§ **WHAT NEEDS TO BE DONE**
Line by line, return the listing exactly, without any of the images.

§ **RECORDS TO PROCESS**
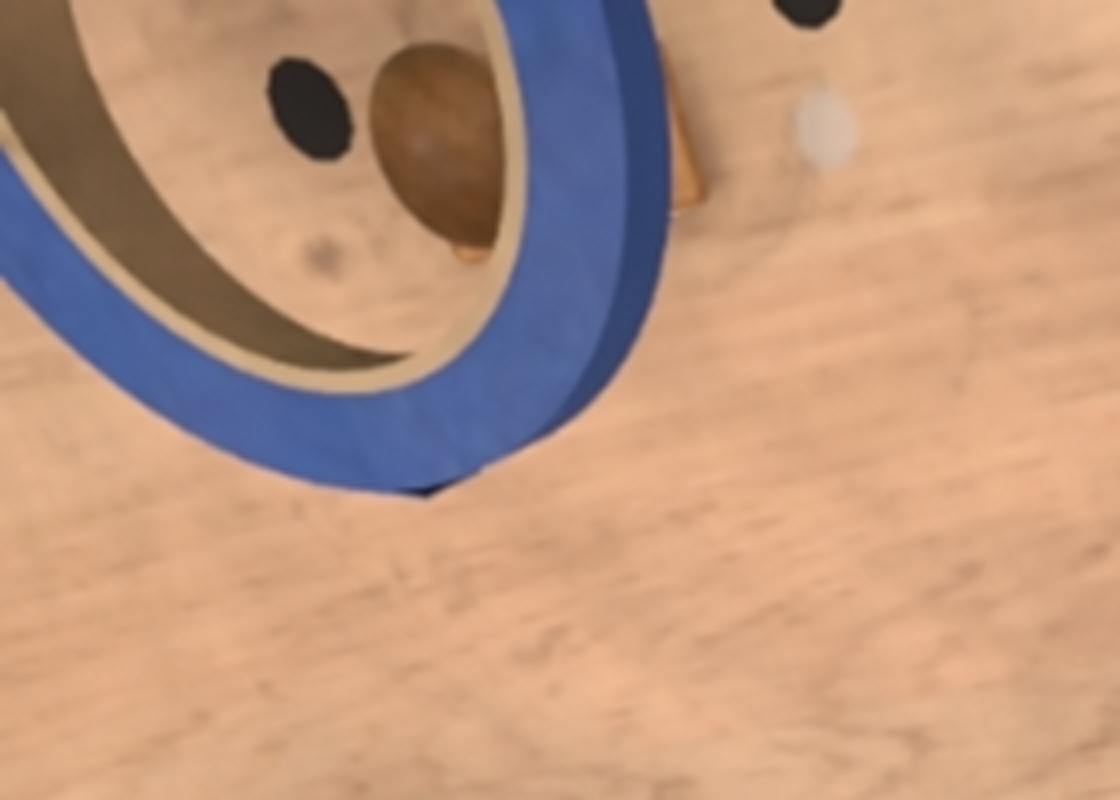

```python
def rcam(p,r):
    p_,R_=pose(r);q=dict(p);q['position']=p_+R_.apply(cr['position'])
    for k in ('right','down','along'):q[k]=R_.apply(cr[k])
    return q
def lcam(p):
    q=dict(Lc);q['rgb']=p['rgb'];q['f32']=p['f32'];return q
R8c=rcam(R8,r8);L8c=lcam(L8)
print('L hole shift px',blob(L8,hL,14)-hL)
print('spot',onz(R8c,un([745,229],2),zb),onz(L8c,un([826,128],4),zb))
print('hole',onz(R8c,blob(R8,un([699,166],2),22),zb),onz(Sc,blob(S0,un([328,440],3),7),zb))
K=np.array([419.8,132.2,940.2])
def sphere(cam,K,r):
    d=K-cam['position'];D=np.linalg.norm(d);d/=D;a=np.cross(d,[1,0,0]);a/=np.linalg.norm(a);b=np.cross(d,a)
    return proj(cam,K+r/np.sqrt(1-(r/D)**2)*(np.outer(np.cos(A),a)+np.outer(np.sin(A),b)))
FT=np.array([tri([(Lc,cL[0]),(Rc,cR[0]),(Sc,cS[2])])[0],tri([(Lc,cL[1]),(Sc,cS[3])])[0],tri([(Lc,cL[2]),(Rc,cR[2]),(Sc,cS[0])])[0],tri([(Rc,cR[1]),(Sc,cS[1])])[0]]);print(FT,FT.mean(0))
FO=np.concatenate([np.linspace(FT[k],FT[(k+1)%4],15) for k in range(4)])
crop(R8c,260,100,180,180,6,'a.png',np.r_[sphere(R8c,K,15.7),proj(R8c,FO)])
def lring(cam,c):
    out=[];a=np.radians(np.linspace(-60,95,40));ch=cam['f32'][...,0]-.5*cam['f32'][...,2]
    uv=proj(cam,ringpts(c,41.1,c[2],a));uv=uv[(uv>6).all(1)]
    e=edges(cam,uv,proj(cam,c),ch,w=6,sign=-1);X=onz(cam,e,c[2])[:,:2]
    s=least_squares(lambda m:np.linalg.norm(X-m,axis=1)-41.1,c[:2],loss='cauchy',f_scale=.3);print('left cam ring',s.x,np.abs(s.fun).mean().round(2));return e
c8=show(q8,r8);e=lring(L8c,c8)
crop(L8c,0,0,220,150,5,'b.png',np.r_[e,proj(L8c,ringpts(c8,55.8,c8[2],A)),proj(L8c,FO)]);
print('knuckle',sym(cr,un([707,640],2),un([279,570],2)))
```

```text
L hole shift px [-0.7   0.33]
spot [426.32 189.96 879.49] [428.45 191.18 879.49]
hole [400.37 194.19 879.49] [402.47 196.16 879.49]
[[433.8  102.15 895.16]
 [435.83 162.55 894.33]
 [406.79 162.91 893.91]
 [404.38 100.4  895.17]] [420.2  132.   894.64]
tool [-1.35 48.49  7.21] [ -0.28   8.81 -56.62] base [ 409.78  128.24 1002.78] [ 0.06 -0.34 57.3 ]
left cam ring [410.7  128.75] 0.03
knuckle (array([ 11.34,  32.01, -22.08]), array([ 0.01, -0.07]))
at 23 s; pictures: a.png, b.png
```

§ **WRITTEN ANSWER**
```python
def rcam(p,r):
    p_,R_=pose(r);q=dict(p);q['position']=p_+R_.apply(cr['position'])
    for k in ('right','down','along'):q[k]=R_.apply(cr[k])
    return q
def lcam(p):
    q=dict(Lc);q['rgb']=p['rgb'];q['f32']=p['f32'];return q
R8c=rcam(R8,r8);L8c=lcam(L8)
print('L hole shift px',blob(L8,hL,14)-hL)
print('spot',onz(R8c,un([745,229],2),zb),onz(L8c,un([826,128],4),zb))
print('hole',onz(R8c,blob(R8,un([699,166],2),22),zb),onz(Sc,blob(S0,un([328,440],3),7),zb))
K=np.array([419.8,132.2,940.2])
def sphere(cam,K,r):
    d=K-cam['position'];D=np.linalg.norm(d);d/=D;a=np.cross(d,[1,0,0]);a/=np.linalg.norm(a);b=np.cross(d,a)
    return proj(cam,K+r/np.sqrt(1-(r/D)**2)*(np.outer(np.cos(A),a)+np.outer(np.sin(A),b)))
FT=np.array([tri([(Lc,cL[0]),(Rc,cR[0]),(Sc,cS[2])])[0],tri([(Lc,cL[1]),(Sc,cS[3])])[0],tri([(Lc,cL[2]),(Rc,cR[2]),(Sc,cS[0])])[0],tri([(Rc,cR[1]),(Sc,cS[1])])[0]]);print(FT,FT.mean(0))
FO=np.concatenate([np.linspace(FT[k],FT[(k+1)%4],15) for k in range(4)])
crop(R8c,260,100,180,180,6,'a.png',np.r_[sphere(R8c,K,15.7),proj(R8c,FO)])
def lring(cam,c):
    out=[];a=np.radians(np.linspace(-60,95,40));ch=cam['f32'][...,0]-.5*cam['f32'][...,2]
    uv=proj(cam,ringpts(c,41.1,c[2],a));uv=uv[(uv>6).all(1)]
    e=edges(cam,uv,proj(cam,c),ch,w=6,sign=-1);X=onz(cam,e,c[2])[:,:2]
    s=least_squares(lambda m:np.linalg.norm(X-m,axis=1)-41.1,c[:2],loss='cauchy',f_scale=.3);print('left cam ring',s.x,np.abs(s.fun).mean().round(2));return e
c8=show(q8,r8);e=lring(L8c,c8)
crop(L8c,0,0,220,150,5,'b.png',np.r_[e,proj(L8c,ringpts(c8,55.8,c8[2],A)),proj(L8c,FO)]);
print('knuckle',sym(cr,un([707,640],2),un([279,570],2)))
```

```text
L hole shift px [-0.7   0.33]
spot [426.32 189.96 879.49] [428.45 191.18 879.49]
hole [400.37 194.19 879.49] [402.47 196.16 879.49]
[[433.8  102.15 895.16]
 [435.83 162.55 894.33]
 [406.79 162.91 893.91]
 [404.38 100.4  895.17]] [420.2  132.   894.64]
tool [-1.35 48.49  7.21] [ -0.28   8.81 -56.62] base [ 409.78  128.24 1002.78] [ 0.06 -0.34 57.3 ]
left cam ring [410.7  128.75] 0.03
knuckle (array([ 11.34,  32.01, -22.08]), array([ 0.01, -0.07]))
at 23 s; pictures: a.png, b.png
```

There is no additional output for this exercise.